Replies to post #253321 on Avid Bioservices Inc (CDMO)

[BioBS2012]

They will PR "trial continues" shortly (IMO).

Be careful there. Some will want to know if "shortly" = SOON or Imminent. LoL

[volgoat]

yep, CA is on going, they aint PR'g nothing they don't have to to cause a jump.

[md1225]

I'm planning on that "green light" from the DMC and with that this here little stock finally starts its move to stardom.

[tradero]

Hi EX, I may not understand your question because I don’t see the issue...

Both CP and trader seam to have reasonable models. But if they apply them to both arms them the first look would have been many months ago. And that is the conundrum.

See the chart below. According to my model, 1st look would have happened for a Bavi MOS of 13MOS (beginning of January), 15MOS (2nd half of January) and 17MOS might have happened last week.... But for MOS greater than them it should not have happened yet… and don’t forget it may take 1 month(?) for PPHM to acknowledge (find out) it. First, the Hospital has to find out and then inform PPHM or the Control Entity



Chart comes from the table below. Events are for both arms. Placebo Arm like Herbst et all.

17 % Droppedouts taken into account like in Opdivo trial, though they didn’t show up in the trial til after 15 months enrolled...

[Protector]

exwannabe, I tend to agree with this assessment.

yet it remains puzzling because in total we should be at 225 events by now.

1) I cannot believe that the Bavi arm would have produce 16 events by now.

2) Yes there are drop-out and as a reminder they are NOT in my model. But still take 10 in each arm and we are still at 205 total events (130 vs 75).

3) A 1st ln NSCLC scenario with patients in the CTRL living much longer? Well in my model I use your 420 days and not 300 so if longer living CTRL arm patients is the cause then they are extremely outliving Herbst et al, 2010.

4) First look-in was not trigger 3 weeks ago, we know that for sure. Well PPHM wasn't aware of it. Could be that it took place and then everything stands and fall with how much time the IDMC/DSMB needs to write that letter to PPHM and for PPHM to tell us. But also here, a month back we were at 128 CTRL, 77 BAVI and 205 events total. Minus drop-outs that would be 118 CTRL, 67 BAVI and 185 total, still sufficient for 1st look-in at 154 events.

5) Rumsfield's "the unknown unknowns". Well what can I say!

[jq1234]

>> Anyway, the question is why do we have this disconnect between models applied to both arms, and the real time timing of the first look.

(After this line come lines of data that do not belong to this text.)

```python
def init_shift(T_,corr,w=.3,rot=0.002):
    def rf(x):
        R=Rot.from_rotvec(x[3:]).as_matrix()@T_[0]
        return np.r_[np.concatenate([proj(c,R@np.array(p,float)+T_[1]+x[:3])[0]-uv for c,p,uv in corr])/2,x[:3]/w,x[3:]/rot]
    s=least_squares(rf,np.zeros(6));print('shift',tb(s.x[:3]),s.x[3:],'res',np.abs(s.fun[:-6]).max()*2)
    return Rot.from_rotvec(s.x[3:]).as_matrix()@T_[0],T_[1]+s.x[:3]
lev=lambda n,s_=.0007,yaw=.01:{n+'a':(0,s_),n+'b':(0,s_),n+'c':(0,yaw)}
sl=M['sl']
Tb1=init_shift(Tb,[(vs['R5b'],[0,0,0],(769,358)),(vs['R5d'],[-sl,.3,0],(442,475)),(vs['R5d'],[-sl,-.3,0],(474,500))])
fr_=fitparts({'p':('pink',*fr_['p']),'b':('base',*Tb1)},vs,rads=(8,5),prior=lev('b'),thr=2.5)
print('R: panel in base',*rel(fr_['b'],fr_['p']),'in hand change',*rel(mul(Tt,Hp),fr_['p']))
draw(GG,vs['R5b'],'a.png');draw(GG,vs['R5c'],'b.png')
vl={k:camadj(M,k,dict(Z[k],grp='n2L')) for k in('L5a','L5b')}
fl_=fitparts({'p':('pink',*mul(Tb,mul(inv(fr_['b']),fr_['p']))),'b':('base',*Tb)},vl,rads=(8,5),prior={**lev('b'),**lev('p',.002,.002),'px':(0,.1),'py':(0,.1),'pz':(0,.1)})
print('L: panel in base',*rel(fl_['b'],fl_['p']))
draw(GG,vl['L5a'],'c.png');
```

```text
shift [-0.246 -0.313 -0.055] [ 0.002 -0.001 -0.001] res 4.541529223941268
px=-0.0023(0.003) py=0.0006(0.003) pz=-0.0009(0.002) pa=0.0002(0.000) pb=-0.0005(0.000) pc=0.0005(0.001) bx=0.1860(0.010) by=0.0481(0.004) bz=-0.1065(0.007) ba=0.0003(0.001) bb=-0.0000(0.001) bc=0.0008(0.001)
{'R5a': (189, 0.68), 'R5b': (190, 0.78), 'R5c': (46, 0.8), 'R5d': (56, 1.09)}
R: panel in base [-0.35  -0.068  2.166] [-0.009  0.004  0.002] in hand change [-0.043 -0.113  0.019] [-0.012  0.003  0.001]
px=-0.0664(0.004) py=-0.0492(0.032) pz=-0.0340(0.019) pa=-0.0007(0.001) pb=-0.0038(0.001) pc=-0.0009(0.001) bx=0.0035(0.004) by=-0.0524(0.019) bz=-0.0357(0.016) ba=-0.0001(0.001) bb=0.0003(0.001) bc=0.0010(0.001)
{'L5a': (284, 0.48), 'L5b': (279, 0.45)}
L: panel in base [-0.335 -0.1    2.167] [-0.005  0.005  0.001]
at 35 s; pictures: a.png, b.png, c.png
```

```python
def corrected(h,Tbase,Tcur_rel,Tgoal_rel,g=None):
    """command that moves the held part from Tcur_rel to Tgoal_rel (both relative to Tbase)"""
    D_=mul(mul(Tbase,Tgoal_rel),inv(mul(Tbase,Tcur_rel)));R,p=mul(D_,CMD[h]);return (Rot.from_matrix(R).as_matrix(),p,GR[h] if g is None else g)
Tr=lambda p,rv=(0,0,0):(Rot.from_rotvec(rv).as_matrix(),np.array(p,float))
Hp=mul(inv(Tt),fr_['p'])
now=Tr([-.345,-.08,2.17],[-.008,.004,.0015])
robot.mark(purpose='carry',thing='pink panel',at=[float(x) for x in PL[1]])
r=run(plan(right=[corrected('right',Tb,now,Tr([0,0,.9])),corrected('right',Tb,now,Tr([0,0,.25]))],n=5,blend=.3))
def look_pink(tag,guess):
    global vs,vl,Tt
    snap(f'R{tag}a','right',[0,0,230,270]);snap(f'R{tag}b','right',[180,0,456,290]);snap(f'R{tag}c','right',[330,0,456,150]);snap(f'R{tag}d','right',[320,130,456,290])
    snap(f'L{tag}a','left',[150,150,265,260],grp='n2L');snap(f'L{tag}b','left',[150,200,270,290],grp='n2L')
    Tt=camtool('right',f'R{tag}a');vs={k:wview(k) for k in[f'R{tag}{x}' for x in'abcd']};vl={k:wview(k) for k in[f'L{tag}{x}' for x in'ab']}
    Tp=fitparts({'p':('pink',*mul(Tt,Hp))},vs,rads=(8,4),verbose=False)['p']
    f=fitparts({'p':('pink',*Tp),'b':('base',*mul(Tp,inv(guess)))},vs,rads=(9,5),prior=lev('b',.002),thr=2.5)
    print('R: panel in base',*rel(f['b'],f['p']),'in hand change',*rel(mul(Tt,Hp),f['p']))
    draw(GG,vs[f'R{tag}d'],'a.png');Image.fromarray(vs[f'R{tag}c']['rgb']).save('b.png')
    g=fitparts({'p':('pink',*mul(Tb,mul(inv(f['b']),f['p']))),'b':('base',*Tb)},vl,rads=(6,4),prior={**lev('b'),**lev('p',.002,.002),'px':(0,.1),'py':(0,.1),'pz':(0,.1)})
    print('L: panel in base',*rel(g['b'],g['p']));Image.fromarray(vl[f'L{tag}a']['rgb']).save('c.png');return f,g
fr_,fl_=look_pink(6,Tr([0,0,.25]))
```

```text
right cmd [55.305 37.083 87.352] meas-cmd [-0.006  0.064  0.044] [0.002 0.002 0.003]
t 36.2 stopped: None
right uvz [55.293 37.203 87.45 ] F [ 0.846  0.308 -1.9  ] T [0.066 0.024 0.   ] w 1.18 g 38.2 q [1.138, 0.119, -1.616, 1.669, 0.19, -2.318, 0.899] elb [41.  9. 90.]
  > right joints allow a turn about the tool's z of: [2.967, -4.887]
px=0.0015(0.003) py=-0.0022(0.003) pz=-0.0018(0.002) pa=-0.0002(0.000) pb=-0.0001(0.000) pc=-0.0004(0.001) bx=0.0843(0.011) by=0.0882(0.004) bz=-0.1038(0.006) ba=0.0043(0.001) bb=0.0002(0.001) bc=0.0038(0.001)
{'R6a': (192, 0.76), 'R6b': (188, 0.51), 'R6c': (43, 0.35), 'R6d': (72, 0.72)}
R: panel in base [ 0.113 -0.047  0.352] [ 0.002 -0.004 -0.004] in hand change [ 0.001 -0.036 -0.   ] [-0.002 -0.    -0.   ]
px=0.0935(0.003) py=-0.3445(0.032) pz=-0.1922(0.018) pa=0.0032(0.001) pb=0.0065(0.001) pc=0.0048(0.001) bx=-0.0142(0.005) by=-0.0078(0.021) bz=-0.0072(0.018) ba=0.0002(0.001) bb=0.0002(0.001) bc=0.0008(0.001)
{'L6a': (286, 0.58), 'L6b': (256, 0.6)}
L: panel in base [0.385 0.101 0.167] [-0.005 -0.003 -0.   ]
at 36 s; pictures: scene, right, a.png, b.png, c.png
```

Using mOS alone of each arm to project events for a trial just finished enrollment is a non-starter because the underlying assumption is that KM curves are separating at the beginning when they usually don't separate much at least for a few months in trials like this. Earlier phase trials that showed OS curves separate from the beginning are usually not replicable in larger ph3 trials. For example, SNTA almost 4 months mOS advantage from ph2 trial disappeared completely in ph3 trial resulting futility at 1st interim. Event rate on both arms shouldn't differ that much in early interim, see Opdivo trial, event rate didn't differ until after 6 months. Thus models used here to produce 9:1 events at 1st interim have practically zero value at this point. I would put reasons for the disconnect in the following order:

. Enrolment way "backloaded"
. Dropouts (or just slow event data collection) in the E-EU sites
. Placebo arm doing better than guessed

In previous 2nd line NSCLC trials, few effective subsequent treatments after progression were available. Very few patients in Opdivo trial went on to immunotherapy after progression even though 50% on both arms went on to have subsequent treatments. However for ongoing NSCLC trials, it is different as both Opdivo and Keytruda are approved for NSCLC for a few months now, thus it is very likely to have effect on both event rate and dropout, depends on how many patients enrolled are from US. How much is the impact, don't know until full results. Even though official dropout in Opdivo trial was very low, 4 on each arm, but 22 on docetaxel arm withdrew consent after randomization thus didn't receive docetaxel treatment, and very high percentage (20%) discontinued treatment due to AEs on docetaxel arm as well. Only extremely well run trial could keep almost all of these patients in follow up for OS.